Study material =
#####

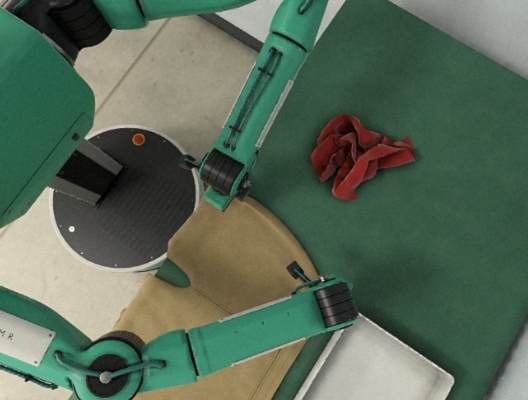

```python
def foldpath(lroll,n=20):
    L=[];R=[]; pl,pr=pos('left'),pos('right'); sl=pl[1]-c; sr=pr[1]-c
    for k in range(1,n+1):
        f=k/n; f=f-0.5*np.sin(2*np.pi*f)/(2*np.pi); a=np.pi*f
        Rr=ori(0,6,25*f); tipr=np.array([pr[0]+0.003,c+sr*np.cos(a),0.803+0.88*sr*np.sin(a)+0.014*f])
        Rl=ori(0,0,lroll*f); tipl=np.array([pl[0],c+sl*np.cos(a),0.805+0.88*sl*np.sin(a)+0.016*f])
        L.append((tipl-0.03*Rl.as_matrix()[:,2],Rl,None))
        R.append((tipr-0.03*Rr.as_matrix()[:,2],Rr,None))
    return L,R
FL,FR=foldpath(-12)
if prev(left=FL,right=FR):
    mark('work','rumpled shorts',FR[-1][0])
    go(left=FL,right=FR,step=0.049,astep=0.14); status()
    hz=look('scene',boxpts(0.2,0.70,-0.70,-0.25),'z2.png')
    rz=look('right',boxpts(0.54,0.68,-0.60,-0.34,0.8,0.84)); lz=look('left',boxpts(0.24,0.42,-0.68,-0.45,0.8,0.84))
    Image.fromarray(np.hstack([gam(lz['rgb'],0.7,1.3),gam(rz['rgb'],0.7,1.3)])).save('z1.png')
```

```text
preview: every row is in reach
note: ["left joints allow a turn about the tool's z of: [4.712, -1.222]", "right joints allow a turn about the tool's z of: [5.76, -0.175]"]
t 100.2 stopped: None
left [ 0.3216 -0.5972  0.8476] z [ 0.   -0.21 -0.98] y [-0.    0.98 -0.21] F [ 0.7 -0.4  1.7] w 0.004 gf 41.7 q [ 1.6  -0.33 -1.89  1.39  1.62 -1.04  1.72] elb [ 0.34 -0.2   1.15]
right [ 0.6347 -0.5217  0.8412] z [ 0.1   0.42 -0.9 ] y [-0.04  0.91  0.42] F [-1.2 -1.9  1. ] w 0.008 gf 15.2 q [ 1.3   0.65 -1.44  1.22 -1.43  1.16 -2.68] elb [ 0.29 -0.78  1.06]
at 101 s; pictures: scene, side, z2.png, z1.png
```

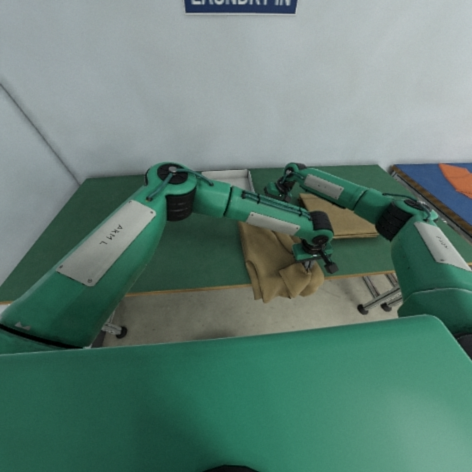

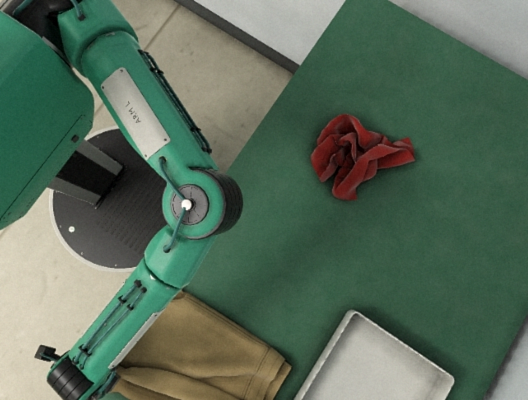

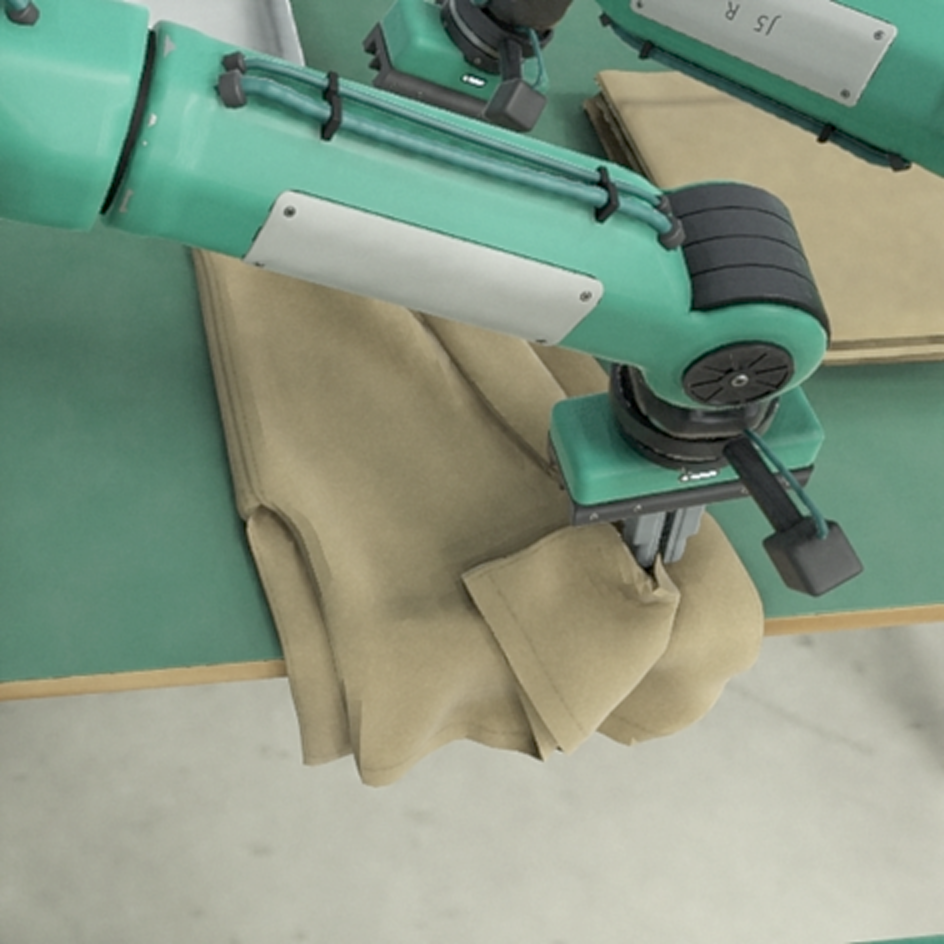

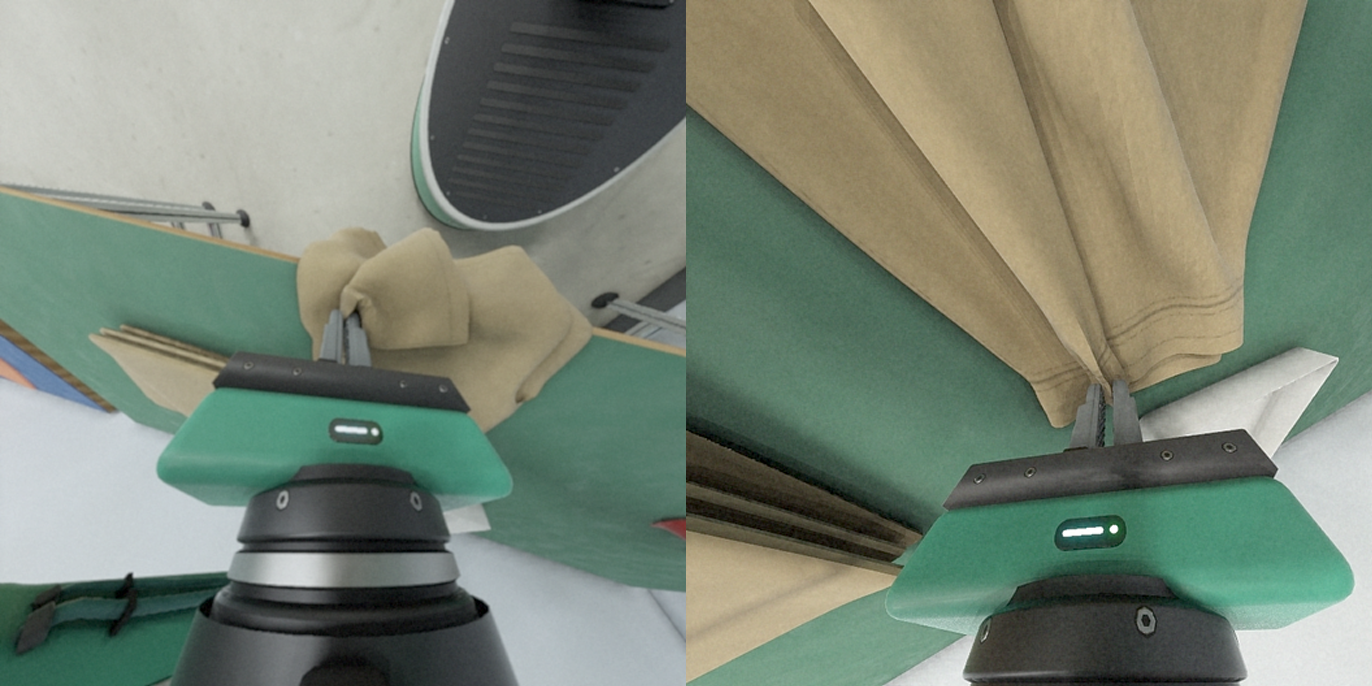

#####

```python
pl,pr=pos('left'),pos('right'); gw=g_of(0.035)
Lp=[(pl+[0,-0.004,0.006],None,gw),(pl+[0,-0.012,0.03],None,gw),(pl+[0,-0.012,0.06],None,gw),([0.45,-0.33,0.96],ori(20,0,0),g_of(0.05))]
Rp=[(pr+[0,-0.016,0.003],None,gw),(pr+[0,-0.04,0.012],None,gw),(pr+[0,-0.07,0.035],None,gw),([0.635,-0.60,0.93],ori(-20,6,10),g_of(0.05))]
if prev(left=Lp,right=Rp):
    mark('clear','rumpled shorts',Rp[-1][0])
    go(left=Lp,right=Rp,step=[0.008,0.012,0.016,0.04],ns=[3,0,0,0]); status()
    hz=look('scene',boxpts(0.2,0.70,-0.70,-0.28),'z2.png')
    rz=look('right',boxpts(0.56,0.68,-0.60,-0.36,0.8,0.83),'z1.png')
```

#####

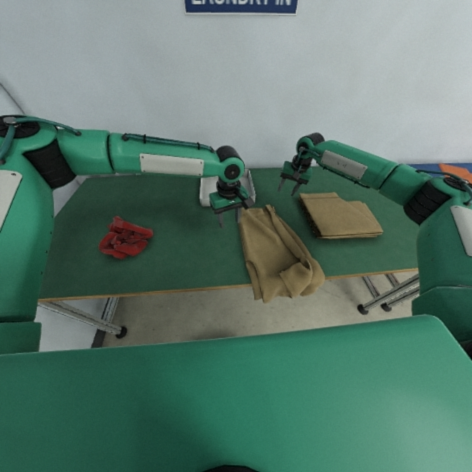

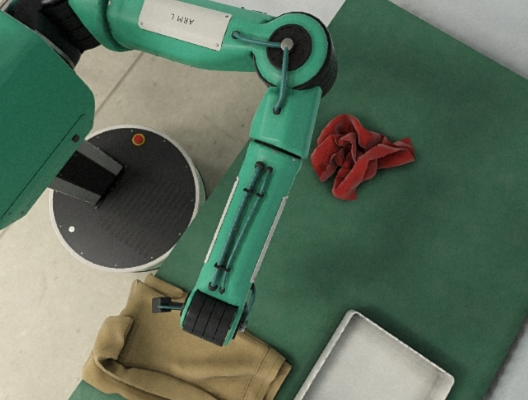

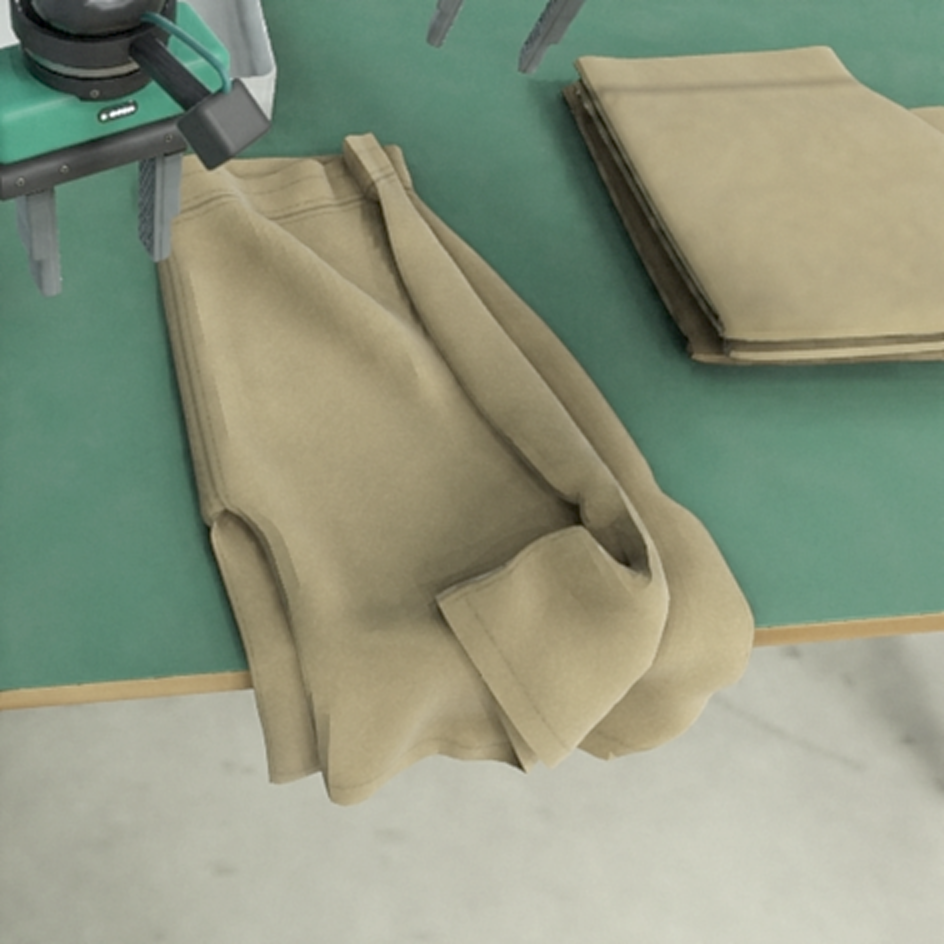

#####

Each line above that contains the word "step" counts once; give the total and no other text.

2